Salah satu simbol kearifan masyarakat Mandar adalah perahu sandeq. Karya kebudayaan yang telah mengharumkan suku Mandar di dunia maritim internasional, ternyata memiliki keunikan tersendiri, dibanding perahu lain.
Selain menggunakan kayu khas, cara pembuatannya pun unik. Kayu kadundung yang dirakit membentuk perahu utuh, hanya menggunakan pasak kayu tanpa paku. Sambungan kayu pun diikat hanya menggunakan getah dari kulit kayu. Karena keunikannya ini, perahu sandeq selalu menjadi bagian dari festival maritim internasional.
Abdul Azis (60 tahun) adalah satu pembuat perahu sandeq yang hingga kini masih tetap bertahan menekuni profesinya. Warga Kelurahan Baurung, Kecamatan Banggae, Kabupaten Majene ini tetap setia memahat kayu karunrung mamea, yang merupakan bahan dasar untuk membuat perahu sandeq.

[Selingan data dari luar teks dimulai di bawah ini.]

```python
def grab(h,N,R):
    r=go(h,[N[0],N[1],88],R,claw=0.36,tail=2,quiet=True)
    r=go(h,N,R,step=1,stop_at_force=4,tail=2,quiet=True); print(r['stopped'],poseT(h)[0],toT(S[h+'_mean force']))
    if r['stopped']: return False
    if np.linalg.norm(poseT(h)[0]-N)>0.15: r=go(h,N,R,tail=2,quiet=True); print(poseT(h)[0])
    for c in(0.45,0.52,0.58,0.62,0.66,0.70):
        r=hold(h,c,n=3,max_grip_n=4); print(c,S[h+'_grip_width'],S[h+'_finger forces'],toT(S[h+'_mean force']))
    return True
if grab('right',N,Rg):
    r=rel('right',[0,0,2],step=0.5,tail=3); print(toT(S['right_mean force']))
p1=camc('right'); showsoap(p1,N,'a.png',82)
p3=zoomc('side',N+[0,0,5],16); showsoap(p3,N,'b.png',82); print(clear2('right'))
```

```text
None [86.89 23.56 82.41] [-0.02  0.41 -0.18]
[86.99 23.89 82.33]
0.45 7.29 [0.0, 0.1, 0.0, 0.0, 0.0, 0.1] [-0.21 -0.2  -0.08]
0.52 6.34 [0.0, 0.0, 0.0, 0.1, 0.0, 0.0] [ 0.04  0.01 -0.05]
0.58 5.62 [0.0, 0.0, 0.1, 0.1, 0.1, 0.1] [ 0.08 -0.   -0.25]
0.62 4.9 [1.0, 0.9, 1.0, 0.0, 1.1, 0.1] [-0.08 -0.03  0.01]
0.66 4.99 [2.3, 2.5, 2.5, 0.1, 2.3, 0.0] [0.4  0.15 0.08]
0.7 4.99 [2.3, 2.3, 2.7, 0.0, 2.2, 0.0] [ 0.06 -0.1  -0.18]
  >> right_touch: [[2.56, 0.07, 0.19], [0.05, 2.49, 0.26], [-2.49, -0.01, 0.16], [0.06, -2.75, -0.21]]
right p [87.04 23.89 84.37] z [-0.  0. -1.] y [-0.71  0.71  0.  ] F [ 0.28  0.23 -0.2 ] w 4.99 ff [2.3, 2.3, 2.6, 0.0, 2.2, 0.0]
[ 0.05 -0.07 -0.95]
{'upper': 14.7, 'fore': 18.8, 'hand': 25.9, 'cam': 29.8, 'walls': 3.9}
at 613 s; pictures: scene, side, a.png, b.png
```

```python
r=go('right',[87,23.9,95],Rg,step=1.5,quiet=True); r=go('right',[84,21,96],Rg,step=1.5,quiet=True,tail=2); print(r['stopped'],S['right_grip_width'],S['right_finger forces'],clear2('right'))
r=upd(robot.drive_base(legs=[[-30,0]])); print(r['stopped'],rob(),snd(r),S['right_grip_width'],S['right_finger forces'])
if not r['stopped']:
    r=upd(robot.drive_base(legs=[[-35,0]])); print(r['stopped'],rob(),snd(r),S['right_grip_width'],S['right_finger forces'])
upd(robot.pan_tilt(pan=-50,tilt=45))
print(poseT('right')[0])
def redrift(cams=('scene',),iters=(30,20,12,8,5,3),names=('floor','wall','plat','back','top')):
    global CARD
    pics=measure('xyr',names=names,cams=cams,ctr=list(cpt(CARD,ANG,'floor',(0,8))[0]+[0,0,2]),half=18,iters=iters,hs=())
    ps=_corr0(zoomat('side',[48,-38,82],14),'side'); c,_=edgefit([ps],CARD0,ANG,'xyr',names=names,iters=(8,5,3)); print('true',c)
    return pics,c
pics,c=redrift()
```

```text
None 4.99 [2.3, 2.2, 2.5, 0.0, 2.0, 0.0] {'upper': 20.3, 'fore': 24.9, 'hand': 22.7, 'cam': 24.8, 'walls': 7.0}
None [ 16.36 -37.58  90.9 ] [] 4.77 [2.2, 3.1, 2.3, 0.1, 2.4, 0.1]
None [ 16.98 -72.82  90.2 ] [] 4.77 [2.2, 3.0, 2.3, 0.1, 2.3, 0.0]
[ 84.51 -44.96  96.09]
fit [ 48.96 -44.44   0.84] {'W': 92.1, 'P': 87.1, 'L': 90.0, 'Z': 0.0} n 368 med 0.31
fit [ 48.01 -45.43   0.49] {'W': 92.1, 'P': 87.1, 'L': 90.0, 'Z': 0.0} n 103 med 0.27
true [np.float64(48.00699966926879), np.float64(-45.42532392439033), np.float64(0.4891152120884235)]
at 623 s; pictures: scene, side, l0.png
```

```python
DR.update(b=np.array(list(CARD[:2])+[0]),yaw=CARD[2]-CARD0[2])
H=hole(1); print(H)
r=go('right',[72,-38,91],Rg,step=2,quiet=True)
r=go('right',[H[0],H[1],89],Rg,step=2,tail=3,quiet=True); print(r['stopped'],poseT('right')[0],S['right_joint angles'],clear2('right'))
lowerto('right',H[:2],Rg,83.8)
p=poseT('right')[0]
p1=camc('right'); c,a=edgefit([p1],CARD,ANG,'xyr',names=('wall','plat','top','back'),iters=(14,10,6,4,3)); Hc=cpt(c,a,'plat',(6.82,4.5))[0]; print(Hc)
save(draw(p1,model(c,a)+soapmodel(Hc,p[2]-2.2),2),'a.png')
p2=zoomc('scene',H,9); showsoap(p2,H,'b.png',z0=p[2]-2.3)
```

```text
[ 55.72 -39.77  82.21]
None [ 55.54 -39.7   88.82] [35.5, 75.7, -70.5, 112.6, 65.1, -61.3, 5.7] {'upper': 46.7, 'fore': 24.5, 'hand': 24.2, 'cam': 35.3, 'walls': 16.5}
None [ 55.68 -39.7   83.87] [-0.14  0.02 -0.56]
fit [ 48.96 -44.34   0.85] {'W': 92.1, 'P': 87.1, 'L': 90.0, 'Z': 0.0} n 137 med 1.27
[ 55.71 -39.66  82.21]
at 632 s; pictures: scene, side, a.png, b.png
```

Untuk membuat satu buah perahu sandeq, peralatan yang digunakan terbilang sederhana, yakni kapak besar, pahat, dan cangkul kayu. Cara membuatnya pun terlihat sederhana, kayu karunrung mamea yang sudah berumur puluhan tahun dan berdiameter lebih dari satu meter dipahat sedikit demi sedikit hingga membentuk kubangan atau lesung panjang.
Setelah cukup dalam, dasar perahu kemudian disambung dengan papan dari kayu sejenis hingga membentuk perahu. Dalam proses penyambungannya, perahu sandeg tak menggunakan paku. Penyambungan perahu sandeq hanya menggunakan pasak kayu serta getah dari kulit kayu.
Setelah berbentuk, tahap selanjutnya adalah pemasangan tiang layar utama atau pallayarang, dilanjutkan dengan pemasangan kemudi. Tahapan akhir adalah pemasangan pallatto atau penyeimbang di sisi kiri dan kanan perahu.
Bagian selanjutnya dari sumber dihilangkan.